My personal experience of rainforest is confined to Malaysia, where it is too damp to burn unless it is first cut down and allowed to dry out in the sun. The fires on these ladangs, as they are called, never spread to nearby rainforest, and abandoned ladangs eventually become rainforest again. I have some knowledge of other rainforests and have come to the conclusion that true rainforest is similar to Malaysia's. Throughout the wetter parts of the tropics, where there is not rainforest there is a kind of forest called monsoon forest which is only wet for a few months of the year. After that it dries out and eventually loses it's leaves as though it were winter.
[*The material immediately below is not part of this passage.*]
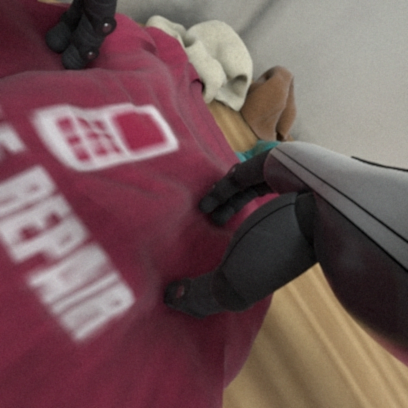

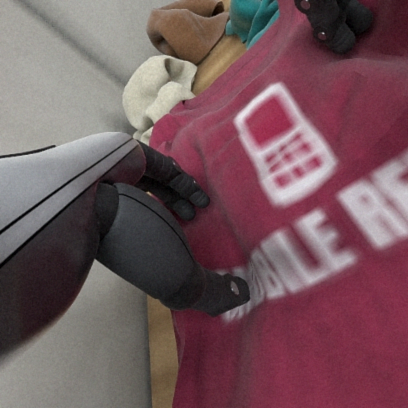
Often it is fairly close to real rainforest, so there is a gradual transition from monsoon forest to rain forest. Both kinds are found in Amazonia and Central America, Dropping 5,000 gallons of gasoline into a rainforest to see if it would burn would be regarded as very odd nowadays, but it frequently happened in WW2. Allied and Japanese aircraft were frequently shot down and crashed into the jungle, seldom with 5,000 gallons of fuel aboard but certainly enough to cause a fire. In Malaya and Borneo the jungle never caught fire, and although this happened all over S.E.Asia, surprisingly enough I have never heard of an incident where the jungle caught fire. There is some monsoon forest in India, but the fighting there was confined to Assam, where it is rainforest.
In modern times a large jet occasionally crashes into jungle, but again I have never heard of one setting he jungle alight. Jet fuel, of course, is not as inflammable as gasoline. Some of the fires in Brazil currently shown on TV look as though it is the sort of scrub which springs up on land which was once cultivated.